Allgemein wird in Taiwan bei auch tödlichen Verkehrsunfällen oft nur sehr milde Strafen angebracht. In der taiwanesischen Rechtssprechung existiert nämlich noch der Glaube ans Schicksal, sprich, wenn einseitige Fahrlässigkeit im Spiel war, die aber zu extremen Folgen geführt hat, dann war da das Schicksal mit im Spiel und dem Shit Happens Prinzip folgend…ist’s halt so…kann man nix machen…Wer aber zum Beispiel mit Alkohol am Steuer einen Unfall baut, der bekommt die volle härte des Gesetzes, denn dann war kein Schicksal im Spiel, sondern Alkohol.

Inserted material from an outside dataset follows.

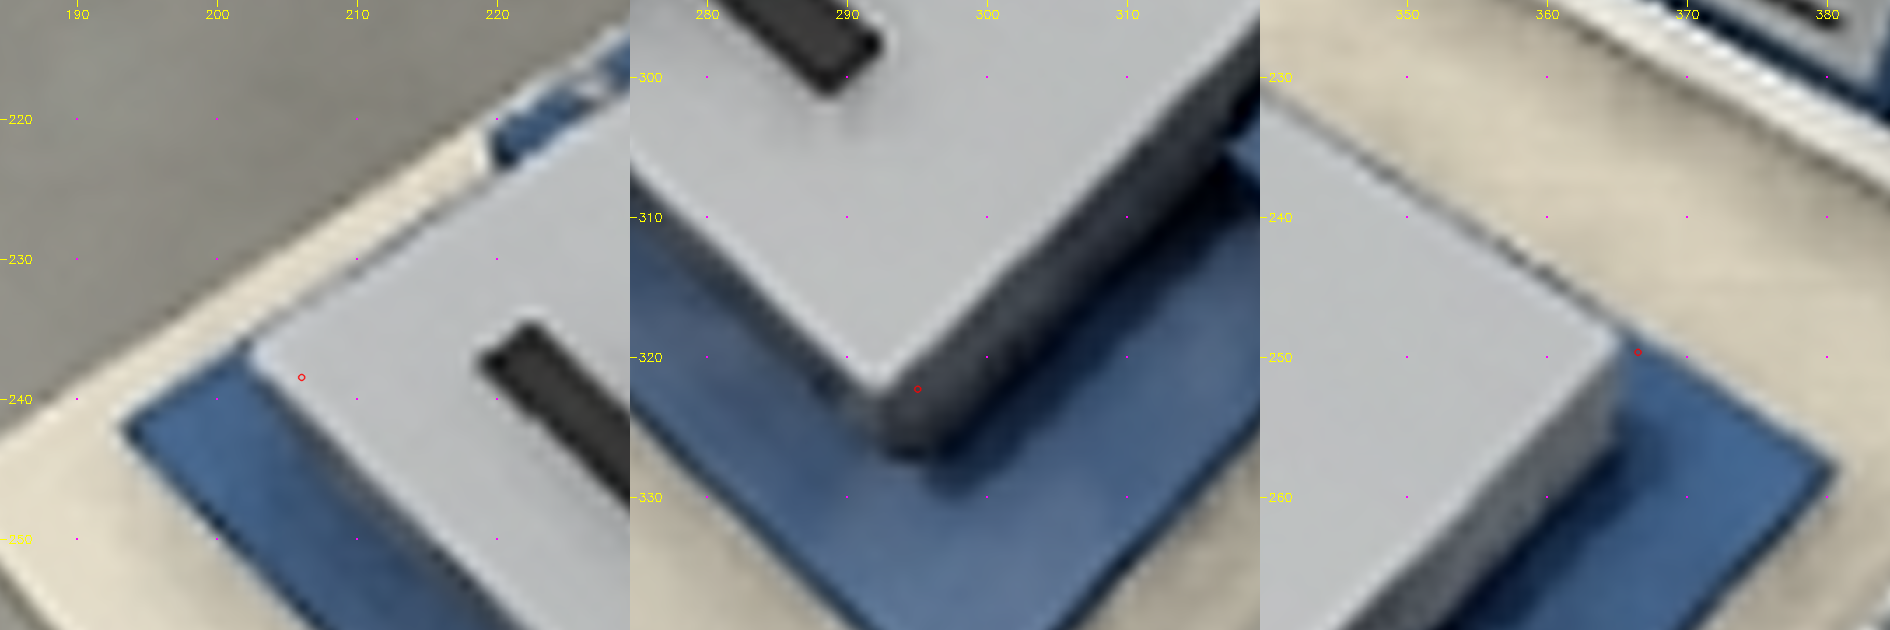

Diesen Sommer bekam Taiwan einen unwahrscheinlichen Helden. Zwar sind Zebrastreifen eine Sache…aber sie werden liebend gerne von Fahrern teuerer Automobile als Parkplatz genutzt. Ein Mann in Taipei hatte davon die Schnauze voll, stieg auf das auf dem Zebrastreifen stehende Auto drauf und trat die Windschutzscheibe ein. Dabei brach sich unserer Held das Bein. Zwar musste der Mann für die Windschutzscheibe aufkommen, der Fahrer des illegal geparkten Autos aber muss Schmerzensgeld zahlen und bekam eine Geldstrafe dafür dass sein stationäres Auto, in dem er nicht drinnen saß, jemanden “angefahren” hat. Die Begründung ist einfach, das Auto hatte nichts auf dem Zebrastreifen zu suchen und das hat zu einem Unfall geführt. Die breite Bevölkerung feierte sowohl den Scheibentretter als auch das Urteil und tatsächlich sieht man seit dem deutlich weniger Autos auf dem Zebrastreifen.

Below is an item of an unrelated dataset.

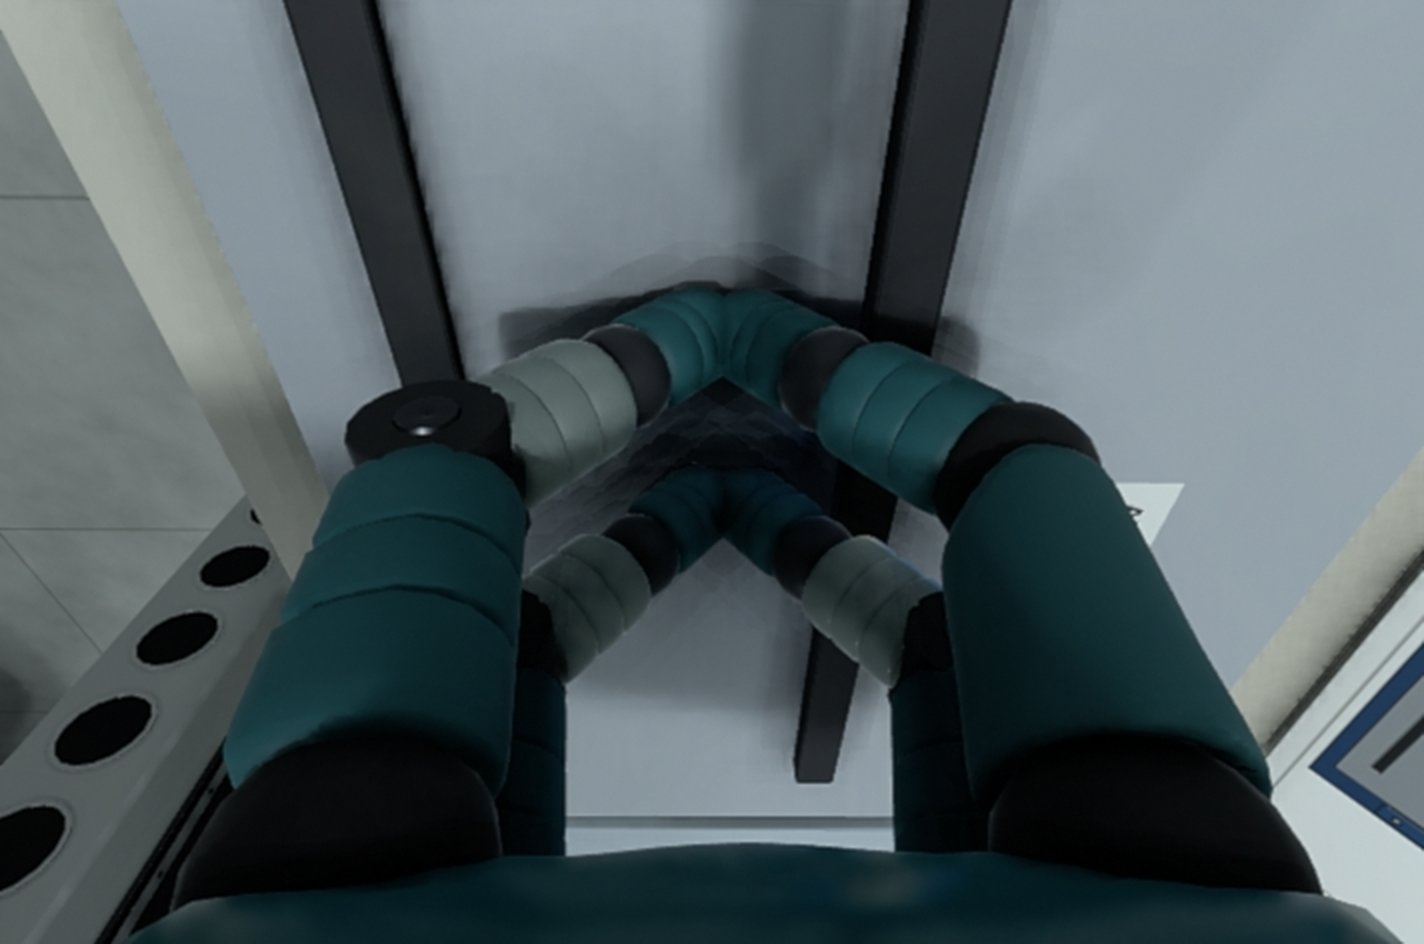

Als letztes Thema will ich noch Spionage und Braindrain ansprechen. In Taiwan sind die Löhne gering und die Aufstiegschancen eher so meh…aaaaaber der große böse Nachbar China hat ein riesen Intresse an taiwanesischen Ingenieuren und jedem der auch nur irgendwie was mit der Chip Industrie am Hut hat. Aber auch Militärspionage ist ein riesen Problem, vorallem seit Taiwan angefangen hat seine eigenen Racketen und U-Boote zu bauen. Dieses Jahr hat Taiwan sein erstes heimisch produzierte U-Boot fertiggestellt und es hat weniger als einen Tag gedauert, bis sich ein Überläufer mit den Plänen in Beijing eingefunden hat. Für den untreuen Ingenieur winkt eine saftige Prämie, ein Visum und ein Job auf dem Festland und weil Taiwan kein Schurkenstaat ist, kann der Ingenieur auch sicher sein, dass seiner Familie nichts angetan wird. Das alte Problem eines funktionierenden Rechtsstaates…

Bis zum nächsten Mal, haut rein!

2 thoughts on “Schattenwelten

  1. Die Unterwelt-Sachen sind ähnlich wie in Japan Anfang der 90er Jahre. Pachinko war das Glücksspiel dort, ebenfalls mit Sachgewinnen und Pfandhäusern.